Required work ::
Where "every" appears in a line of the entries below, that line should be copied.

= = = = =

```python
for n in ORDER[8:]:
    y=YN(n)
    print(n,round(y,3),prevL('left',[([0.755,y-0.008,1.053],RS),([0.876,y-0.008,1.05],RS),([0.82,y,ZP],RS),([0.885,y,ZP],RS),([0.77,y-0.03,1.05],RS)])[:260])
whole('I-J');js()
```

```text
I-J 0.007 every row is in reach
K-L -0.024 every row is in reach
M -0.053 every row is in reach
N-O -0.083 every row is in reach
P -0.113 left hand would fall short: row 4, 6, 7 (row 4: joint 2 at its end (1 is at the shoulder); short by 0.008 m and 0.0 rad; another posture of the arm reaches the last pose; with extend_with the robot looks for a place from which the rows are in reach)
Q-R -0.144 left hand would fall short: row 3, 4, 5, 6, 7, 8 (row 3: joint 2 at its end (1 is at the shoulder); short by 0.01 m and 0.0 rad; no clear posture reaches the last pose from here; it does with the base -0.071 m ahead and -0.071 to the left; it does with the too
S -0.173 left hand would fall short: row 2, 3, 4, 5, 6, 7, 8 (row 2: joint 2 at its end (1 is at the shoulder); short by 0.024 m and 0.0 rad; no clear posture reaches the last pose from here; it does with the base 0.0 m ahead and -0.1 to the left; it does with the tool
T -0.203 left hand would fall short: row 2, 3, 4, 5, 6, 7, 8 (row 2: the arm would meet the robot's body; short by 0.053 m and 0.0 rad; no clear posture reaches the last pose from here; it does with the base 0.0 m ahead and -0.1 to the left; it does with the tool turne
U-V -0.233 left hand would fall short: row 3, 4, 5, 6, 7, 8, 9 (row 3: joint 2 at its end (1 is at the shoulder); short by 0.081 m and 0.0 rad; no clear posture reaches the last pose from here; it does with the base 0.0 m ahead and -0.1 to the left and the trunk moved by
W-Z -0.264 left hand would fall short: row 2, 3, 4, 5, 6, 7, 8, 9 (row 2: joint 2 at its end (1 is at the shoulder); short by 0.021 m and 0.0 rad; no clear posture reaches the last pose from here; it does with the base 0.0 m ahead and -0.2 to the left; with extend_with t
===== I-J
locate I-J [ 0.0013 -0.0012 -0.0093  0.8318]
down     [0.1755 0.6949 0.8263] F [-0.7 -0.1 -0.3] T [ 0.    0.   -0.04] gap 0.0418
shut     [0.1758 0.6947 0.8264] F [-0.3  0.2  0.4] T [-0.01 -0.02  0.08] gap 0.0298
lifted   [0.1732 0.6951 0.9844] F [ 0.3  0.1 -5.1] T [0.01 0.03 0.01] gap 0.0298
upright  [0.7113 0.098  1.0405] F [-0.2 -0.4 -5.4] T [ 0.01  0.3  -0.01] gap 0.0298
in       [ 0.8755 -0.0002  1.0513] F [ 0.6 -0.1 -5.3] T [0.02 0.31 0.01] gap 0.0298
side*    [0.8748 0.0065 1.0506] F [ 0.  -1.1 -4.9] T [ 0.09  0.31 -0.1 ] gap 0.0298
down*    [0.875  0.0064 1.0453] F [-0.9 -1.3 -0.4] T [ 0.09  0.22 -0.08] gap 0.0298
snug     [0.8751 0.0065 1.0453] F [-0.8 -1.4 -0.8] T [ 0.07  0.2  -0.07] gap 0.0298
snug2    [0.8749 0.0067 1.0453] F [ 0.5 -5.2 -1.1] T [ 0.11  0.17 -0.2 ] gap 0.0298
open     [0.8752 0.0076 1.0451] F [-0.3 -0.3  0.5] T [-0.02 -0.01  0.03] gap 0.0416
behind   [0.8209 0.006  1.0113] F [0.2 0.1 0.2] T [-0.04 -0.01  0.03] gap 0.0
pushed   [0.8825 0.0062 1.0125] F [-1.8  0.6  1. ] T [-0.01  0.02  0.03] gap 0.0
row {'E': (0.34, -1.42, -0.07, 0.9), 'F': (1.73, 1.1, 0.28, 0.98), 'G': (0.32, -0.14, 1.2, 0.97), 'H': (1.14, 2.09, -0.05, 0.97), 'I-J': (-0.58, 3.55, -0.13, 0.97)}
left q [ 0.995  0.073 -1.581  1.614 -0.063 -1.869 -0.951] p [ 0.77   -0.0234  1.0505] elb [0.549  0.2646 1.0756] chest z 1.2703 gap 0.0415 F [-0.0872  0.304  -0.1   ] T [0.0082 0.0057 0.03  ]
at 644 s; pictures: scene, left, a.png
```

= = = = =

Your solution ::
I-J 0.007 every row is in reach
K-L -0.024 every row is in reach
M -0.053 every row is in reach
N-O -0.083 every row is in reach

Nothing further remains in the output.